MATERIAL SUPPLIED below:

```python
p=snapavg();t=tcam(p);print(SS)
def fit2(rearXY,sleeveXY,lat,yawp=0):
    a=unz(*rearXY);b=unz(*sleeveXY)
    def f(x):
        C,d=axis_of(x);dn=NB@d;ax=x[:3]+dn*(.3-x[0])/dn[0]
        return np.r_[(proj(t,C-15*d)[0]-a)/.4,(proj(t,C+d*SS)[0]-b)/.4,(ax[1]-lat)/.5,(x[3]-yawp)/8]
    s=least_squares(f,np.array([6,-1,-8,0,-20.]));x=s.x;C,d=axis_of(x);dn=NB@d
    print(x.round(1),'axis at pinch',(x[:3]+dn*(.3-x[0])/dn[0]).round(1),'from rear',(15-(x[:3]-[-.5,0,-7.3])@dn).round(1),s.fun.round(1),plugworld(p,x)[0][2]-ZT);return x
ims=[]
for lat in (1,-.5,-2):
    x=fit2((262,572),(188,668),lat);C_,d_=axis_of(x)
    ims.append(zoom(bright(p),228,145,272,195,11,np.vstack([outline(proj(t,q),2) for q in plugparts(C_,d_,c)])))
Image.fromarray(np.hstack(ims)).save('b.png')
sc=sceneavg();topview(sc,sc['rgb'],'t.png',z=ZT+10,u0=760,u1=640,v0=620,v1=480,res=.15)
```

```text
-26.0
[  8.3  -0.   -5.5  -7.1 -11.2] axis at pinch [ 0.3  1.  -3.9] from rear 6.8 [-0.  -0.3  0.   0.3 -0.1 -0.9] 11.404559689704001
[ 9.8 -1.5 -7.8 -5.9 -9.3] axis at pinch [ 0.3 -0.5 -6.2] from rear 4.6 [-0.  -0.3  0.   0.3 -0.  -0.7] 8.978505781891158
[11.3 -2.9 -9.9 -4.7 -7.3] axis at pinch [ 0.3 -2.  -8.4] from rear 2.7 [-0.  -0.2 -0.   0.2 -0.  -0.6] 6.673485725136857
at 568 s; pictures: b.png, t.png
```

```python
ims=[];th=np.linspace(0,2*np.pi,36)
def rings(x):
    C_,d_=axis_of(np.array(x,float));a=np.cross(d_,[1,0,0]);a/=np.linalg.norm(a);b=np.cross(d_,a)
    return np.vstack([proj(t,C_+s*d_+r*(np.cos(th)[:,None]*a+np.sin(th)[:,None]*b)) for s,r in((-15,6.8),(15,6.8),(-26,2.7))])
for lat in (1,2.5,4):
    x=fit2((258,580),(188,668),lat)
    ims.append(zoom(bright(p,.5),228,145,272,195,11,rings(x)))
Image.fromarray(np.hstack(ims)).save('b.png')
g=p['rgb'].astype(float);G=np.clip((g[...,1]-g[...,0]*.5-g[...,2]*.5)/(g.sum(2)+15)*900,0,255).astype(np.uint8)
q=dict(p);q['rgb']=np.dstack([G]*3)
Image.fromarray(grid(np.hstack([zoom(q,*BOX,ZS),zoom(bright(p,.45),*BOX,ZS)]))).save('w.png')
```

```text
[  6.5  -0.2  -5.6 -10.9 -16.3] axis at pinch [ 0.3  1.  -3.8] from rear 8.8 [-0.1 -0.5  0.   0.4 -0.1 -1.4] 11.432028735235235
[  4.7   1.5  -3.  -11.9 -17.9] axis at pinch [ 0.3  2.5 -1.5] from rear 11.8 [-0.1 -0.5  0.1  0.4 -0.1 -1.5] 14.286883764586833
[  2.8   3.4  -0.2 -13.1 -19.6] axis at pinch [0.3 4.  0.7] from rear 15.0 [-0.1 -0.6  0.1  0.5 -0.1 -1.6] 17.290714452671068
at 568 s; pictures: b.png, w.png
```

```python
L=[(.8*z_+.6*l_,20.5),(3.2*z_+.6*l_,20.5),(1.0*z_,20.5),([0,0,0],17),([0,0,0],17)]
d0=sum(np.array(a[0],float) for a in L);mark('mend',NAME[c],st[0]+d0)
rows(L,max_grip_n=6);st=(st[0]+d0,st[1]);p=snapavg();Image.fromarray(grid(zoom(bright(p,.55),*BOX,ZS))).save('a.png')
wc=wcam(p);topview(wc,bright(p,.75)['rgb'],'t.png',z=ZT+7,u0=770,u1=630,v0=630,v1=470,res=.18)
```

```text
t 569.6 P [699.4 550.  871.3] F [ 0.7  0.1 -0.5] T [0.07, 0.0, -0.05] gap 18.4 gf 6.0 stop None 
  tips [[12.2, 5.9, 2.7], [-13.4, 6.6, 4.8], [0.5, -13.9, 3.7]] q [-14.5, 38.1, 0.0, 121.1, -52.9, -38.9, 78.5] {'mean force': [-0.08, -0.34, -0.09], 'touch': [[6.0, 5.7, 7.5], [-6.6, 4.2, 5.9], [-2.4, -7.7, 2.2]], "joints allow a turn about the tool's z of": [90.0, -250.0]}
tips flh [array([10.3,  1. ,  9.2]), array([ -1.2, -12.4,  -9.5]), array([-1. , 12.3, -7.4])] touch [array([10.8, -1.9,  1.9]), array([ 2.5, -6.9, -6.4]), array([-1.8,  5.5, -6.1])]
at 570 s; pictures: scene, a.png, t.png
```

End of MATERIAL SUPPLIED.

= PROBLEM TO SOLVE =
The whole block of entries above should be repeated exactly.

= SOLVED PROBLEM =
```python
p=snapavg();t=tcam(p);print(SS)
def fit2(rearXY,sleeveXY,lat,yawp=0):
    a=unz(*rearXY);b=unz(*sleeveXY)
    def f(x):
        C,d=axis_of(x);dn=NB@d;ax=x[:3]+dn*(.3-x[0])/dn[0]
        return np.r_[(proj(t,C-15*d)[0]-a)/.4,(proj(t,C+d*SS)[0]-b)/.4,(ax[1]-lat)/.5,(x[3]-yawp)/8]
    s=least_squares(f,np.array([6,-1,-8,0,-20.]));x=s.x;C,d=axis_of(x);dn=NB@d
    print(x.round(1),'axis at pinch',(x[:3]+dn*(.3-x[0])/dn[0]).round(1),'from rear',(15-(x[:3]-[-.5,0,-7.3])@dn).round(1),s.fun.round(1),plugworld(p,x)[0][2]-ZT);return x
ims=[]
for lat in (1,-.5,-2):
    x=fit2((262,572),(188,668),lat);C_,d_=axis_of(x)
    ims.append(zoom(bright(p),228,145,272,195,11,np.vstack([outline(proj(t,q),2) for q in plugparts(C_,d_,c)])))
Image.fromarray(np.hstack(ims)).save('b.png')
sc=sceneavg();topview(sc,sc['rgb'],'t.png',z=ZT+10,u0=760,u1=640,v0=620,v1=480,res=.15)
```

```text
-26.0
[  8.3  -0.   -5.5  -7.1 -11.2] axis at pinch [ 0.3  1.  -3.9] from rear 6.8 [-0.  -0.3  0.   0.3 -0.1 -0.9] 11.404559689704001
[ 9.8 -1.5 -7.8 -5.9 -9.3] axis at pinch [ 0.3 -0.5 -6.2] from rear 4.6 [-0.  -0.3  0.   0.3 -0.  -0.7] 8.978505781891158
[11.3 -2.9 -9.9 -4.7 -7.3] axis at pinch [ 0.3 -2.  -8.4] from rear 2.7 [-0.  -0.2 -0.   0.2 -0.  -0.6] 6.673485725136857
at 568 s; pictures: b.png, t.png
```

```python
ims=[];th=np.linspace(0,2*np.pi,36)
def rings(x):
    C_,d_=axis_of(np.array(x,float));a=np.cross(d_,[1,0,0]);a/=np.linalg.norm(a);b=np.cross(d_,a)
    return np.vstack([proj(t,C_+s*d_+r*(np.cos(th)[:,None]*a+np.sin(th)[:,None]*b)) for s,r in((-15,6.8),(15,6.8),(-26,2.7))])
for lat in (1,2.5,4):
    x=fit2((258,580),(188,668),lat)
    ims.append(zoom(bright(p,.5),228,145,272,195,11,rings(x)))
Image.fromarray(np.hstack(ims)).save('b.png')
g=p['rgb'].astype(float);G=np.clip((g[...,1]-g[...,0]*.5-g[...,2]*.5)/(g.sum(2)+15)*900,0,255).astype(np.uint8)
q=dict(p);q['rgb']=np.dstack([G]*3)
Image.fromarray(grid(np.hstack([zoom(q,*BOX,ZS),zoom(bright(p,.45),*BOX,ZS)]))).save('w.png')
```

```text
[  6.5  -0.2  -5.6 -10.9 -16.3] axis at pinch [ 0.3  1.  -3.8] from rear 8.8 [-0.1 -0.5  0.   0.4 -0.1 -1.4] 11.432028735235235
[  4.7   1.5  -3.  -11.9 -17.9] axis at pinch [ 0.3  2.5 -1.5] from rear 11.8 [-0.1 -0.5  0.1  0.4 -0.1 -1.5] 14.286883764586833
[  2.8   3.4  -0.2 -13.1 -19.6] axis at pinch [0.3 4.  0.7] from rear 15.0 [-0.1 -0.6  0.1  0.5 -0.1 -1.6] 17.290714452671068
at 568 s; pictures: b.png, w.png
```

```python
L=[(.8*z_+.6*l_,20.5),(3.2*z_+.6*l_,20.5),(1.0*z_,20.5),([0,0,0],17),([0,0,0],17)]
d0=sum(np.array(a[0],float) for a in L);mark('mend',NAME[c],st[0]+d0)
rows(L,max_grip_n=6);st=(st[0]+d0,st[1]);p=snapavg();Image.fromarray(grid(zoom(bright(p,.55),*BOX,ZS))).save('a.png')
wc=wcam(p);topview(wc,bright(p,.75)['rgb'],'t.png',z=ZT+7,u0=770,u1=630,v0=630,v1=470,res=.18)
```

```text
t 569.6 P [699.4 550.  871.3] F [ 0.7  0.1 -0.5] T [0.07, 0.0, -0.05] gap 18.4 gf 6.0 stop None 
  tips [[12.2, 5.9, 2.7], [-13.4, 6.6, 4.8], [0.5, -13.9, 3.7]] q [-14.5, 38.1, 0.0, 121.1, -52.9, -38.9, 78.5] {'mean force': [-0.08, -0.34, -0.09], 'touch': [[6.0, 5.7, 7.5], [-6.6, 4.2, 5.9], [-2.4, -7.7, 2.2]], "joints allow a turn about the tool's z of": [90.0, -250.0]}
tips flh [array([10.3,  1. ,  9.2]), array([ -1.2, -12.4,  -9.5]), array([-1. , 12.3, -7.4])] touch [array([10.8, -1.9,  1.9]), array([ 2.5, -6.9, -6.4]), array([-1.8,  5.5, -6.1])]
at 570 s; pictures: scene, a.png, t.png
```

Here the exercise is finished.